Vonnis inzake ontbinding huurovereenkomst en betalingsverplichtingen

In deze zaak heeft de kantonrechter van de Rechtbank Rotterdam op 10 december 2021 uitspraak gedaan in een geschil tussen een besloten vennootschap met beperkte aansprakelijkheid, aangeduid als eiseres 1, en een gedaagde, die tevens eiseres in reconventie is. De procedure volgde op een dagvaarding van 24 juni 2021, waarin eiseres 1 ontbinding van de huurovereenkomst vorderde, alsook ontruiming van het gehuurde en betaling van achterstallige huur. De gedaagde betwistte de vordering en voerde aan dat er geen huurachterstand was en dat er gebreken aan het gehuurde waren die niet waren verholpen.

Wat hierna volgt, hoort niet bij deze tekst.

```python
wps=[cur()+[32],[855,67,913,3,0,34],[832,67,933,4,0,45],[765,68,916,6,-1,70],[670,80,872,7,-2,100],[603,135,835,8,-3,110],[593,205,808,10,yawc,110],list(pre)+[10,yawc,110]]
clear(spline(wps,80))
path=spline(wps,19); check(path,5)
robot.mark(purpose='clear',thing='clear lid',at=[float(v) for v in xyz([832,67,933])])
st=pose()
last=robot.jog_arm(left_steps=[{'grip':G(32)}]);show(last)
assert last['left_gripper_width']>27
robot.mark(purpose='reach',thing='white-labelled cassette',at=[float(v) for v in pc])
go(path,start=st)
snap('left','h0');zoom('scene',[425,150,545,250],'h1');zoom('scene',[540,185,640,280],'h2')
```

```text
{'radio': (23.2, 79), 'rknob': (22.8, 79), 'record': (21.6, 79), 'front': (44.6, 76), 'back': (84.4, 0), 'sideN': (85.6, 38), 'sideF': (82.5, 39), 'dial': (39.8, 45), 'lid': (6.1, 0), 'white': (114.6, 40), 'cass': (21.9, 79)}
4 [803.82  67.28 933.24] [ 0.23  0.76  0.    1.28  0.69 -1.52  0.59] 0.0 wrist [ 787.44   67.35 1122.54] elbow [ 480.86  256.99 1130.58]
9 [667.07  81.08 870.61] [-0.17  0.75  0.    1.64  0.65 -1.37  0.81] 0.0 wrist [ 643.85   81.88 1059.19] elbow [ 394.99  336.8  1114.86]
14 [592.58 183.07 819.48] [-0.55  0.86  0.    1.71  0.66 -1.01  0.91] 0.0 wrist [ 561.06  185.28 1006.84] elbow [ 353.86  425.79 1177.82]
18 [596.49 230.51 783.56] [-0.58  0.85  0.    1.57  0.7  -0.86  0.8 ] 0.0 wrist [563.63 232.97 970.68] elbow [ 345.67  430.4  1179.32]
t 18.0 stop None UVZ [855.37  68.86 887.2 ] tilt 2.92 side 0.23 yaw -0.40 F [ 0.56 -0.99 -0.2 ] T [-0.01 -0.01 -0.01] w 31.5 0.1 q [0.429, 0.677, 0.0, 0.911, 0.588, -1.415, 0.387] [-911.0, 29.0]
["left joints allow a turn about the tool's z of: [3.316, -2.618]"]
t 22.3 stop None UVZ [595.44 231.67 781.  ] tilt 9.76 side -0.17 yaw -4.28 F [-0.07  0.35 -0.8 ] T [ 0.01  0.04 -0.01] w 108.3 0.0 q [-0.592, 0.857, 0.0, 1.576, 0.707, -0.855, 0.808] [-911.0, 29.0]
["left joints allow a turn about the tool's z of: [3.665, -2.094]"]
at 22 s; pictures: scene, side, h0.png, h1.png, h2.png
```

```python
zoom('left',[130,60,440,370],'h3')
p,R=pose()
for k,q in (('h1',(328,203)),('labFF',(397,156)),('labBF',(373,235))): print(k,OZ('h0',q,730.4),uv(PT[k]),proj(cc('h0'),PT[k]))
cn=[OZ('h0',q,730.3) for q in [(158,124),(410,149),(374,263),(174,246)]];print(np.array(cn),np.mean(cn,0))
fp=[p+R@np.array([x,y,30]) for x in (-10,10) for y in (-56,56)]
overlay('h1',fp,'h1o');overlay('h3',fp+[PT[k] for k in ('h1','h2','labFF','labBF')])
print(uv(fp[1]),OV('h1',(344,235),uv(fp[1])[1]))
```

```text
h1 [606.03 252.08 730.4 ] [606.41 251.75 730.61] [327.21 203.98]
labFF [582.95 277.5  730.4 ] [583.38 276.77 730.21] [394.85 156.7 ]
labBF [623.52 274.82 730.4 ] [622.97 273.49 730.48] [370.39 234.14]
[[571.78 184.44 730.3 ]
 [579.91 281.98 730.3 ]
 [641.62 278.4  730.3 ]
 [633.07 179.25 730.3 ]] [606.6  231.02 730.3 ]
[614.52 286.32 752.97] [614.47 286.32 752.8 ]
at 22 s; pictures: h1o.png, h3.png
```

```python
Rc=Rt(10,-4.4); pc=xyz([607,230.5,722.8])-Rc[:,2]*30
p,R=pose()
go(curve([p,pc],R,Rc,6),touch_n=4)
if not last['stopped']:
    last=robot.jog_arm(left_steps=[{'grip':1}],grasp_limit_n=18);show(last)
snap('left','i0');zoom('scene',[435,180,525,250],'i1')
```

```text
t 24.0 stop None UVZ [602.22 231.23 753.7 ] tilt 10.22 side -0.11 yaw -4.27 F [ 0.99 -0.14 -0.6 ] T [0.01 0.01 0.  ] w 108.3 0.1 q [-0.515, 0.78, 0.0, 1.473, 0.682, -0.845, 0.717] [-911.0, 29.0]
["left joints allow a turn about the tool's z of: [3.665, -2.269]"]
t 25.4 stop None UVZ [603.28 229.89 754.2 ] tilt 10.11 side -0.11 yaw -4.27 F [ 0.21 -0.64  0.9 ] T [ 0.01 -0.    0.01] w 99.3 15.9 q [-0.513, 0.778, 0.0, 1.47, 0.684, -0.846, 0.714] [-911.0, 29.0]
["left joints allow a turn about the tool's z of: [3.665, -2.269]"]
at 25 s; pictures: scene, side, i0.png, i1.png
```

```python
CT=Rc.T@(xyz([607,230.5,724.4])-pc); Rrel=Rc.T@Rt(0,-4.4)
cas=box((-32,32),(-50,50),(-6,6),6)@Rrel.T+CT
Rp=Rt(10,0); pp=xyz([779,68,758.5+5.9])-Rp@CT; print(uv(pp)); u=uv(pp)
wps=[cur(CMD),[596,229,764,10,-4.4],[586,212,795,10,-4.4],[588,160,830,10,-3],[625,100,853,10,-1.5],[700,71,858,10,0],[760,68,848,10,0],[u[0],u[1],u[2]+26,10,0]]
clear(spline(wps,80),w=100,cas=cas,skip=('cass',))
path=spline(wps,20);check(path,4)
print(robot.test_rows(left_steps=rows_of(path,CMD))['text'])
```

Tijdens de mondelinge behandeling op 24 november 2021 hebben partijen overeenstemming bereikt en een vaststellingsovereenkomst ondertekend. In deze overeenkomst werd een regeling getroffen voor de huurachterstand en de betaling van buitengerechtelijke kosten, rente, en andere kosten. De gedaagde erkende een bedrag van € 1.234,23 verschuldigd te zijn en zou dit in termijnen betalen. De kantonrechter heeft de regeling in het vonnis vastgelegd en bepaald dat de gedaagde de betalingsverplichtingen dient na te komen, met de waarschuwing dat bij niet-nakoming het totale bedrag onmiddellijk opeisbaar is.

De kantonrechter heeft de proceskosten gecompenseerd, zodat iedere partij de eigen kosten draagt. Het vonnis is uitvoerbaar bij voorraad verklaard, en het meer of anders gevorderde is afgewezen. Dit vonnis biedt een duidelijk voorbeeld van hoe de rechter omgaat met huurgeschillen en de gevolgen van betalingsachterstanden in de huursector.

Uitspraak

RECHTBANK ROTTERDAM

zaaknummer: 9308303 CV EXPL 21-22176
uitspraak: 10 december 2021
vonnis van de kantonrechter, zitting houdende te Rotterdam,
in de zaak van:
de besloten vennootschap met beperkte aansprakelijkheid
[eiseres 1],
gevestigd te [vestigingsplaats eiseres],
eiseres,
verweerster in reconventie,
gemachtigde: mr. E.L.B. Hundscheidt te Rotterdam,
tegen:
[gedaagde],
wonende te [woonplaats gedaagde],
gedaagde,
eiseres in reconventie,
gemachtigde: mr. D.A. IJpelaar te Den Haag.
Partijen worden hierna aangeduid als ‘[eiseres 1]’ en ‘[gedaagde]’.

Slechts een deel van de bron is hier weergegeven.